Having rejected a new theatre as being not justified, the consultants considered needs could be met by modifying existing theatres to achieve the technical and performance requirements of promoters, performers and audiences.
These include, in the Regent, the provision of alternative seating configurations to reduce capacity for shows too large for the Mayfair Theatre.
The consultants estimated costs for meeting its recommendation could amount to more than $14 million.
This relatively small sum will gladden the hearts of councillors already frightened by the council's debt load when estimates for a new theatre range upwards to $35 million and probably beyond.
But the recommendation and acceptance of refurbishment of existing venues is a decision that will make the provision of a new theatre - an inevitability - something a future council will again have to consider.
Refurbishing existing venues, especially the Regent and Mayfair and probably the Fortune, also means the certainty of continuous demand for both capital and maintenance funding on old buildings which will continue to deteriorate over time.
Each was built for another purpose, in another era, and none are presently ideally suited to the purposes for which they are being used.
That may change given the sums proposed to be spent on them, but we note again the submission by the Otago Theatre Trust to the council that, despite all the money provided by the council, raised by the trust, and spent over 35 years on the Regent, "it is now in a situation where it can no longer meet either the technical or safety aspects of stage production".
Whether the proposed funds will actually advance these venues to a 21st-century state and achieve for users - and especially patrons - equivalency with a new theatre has to be questionable.
If modern touring shows are avoiding Dunedin because of its theatre limitations, would more be attracted to the city if it had a new purpose-built theatre - or with the refurbished existing venues?
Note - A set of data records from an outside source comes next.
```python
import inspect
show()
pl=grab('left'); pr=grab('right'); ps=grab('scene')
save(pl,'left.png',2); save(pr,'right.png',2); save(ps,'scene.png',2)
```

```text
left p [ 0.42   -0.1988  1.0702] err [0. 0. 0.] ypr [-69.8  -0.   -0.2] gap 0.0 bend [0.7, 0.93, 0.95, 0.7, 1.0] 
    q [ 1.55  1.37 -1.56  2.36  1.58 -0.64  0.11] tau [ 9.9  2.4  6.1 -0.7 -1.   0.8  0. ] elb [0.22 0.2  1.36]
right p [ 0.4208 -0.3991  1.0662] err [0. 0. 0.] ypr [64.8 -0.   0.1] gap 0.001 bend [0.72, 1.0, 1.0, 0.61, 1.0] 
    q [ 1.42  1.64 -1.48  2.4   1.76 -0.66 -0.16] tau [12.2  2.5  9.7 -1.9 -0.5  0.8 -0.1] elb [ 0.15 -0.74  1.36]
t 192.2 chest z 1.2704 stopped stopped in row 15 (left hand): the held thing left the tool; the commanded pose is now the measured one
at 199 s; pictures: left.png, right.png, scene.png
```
The question remains unanswered, and is perhaps unanswerable given the council's committed capital expenditure sequence.
In the meantime, the council's decision to purchase the Athenaeum and Mechanics Institute building in 2007 for such a theatre can only now be regarded as an opportunity lost, from which ratepayers are entitled to now demand a true commercial return appropriate to its location - an early issue, perhaps, for the new chief executive of Dunedin Venues Management Ltd to resolve.
The option of a new mid-sized theatre was sidestepped when the former Concert Chamber was rebuilt as the Glenroy, and it has been sidestepped again.
That is a decision with little to commend it, as a future council will doubtless conclude.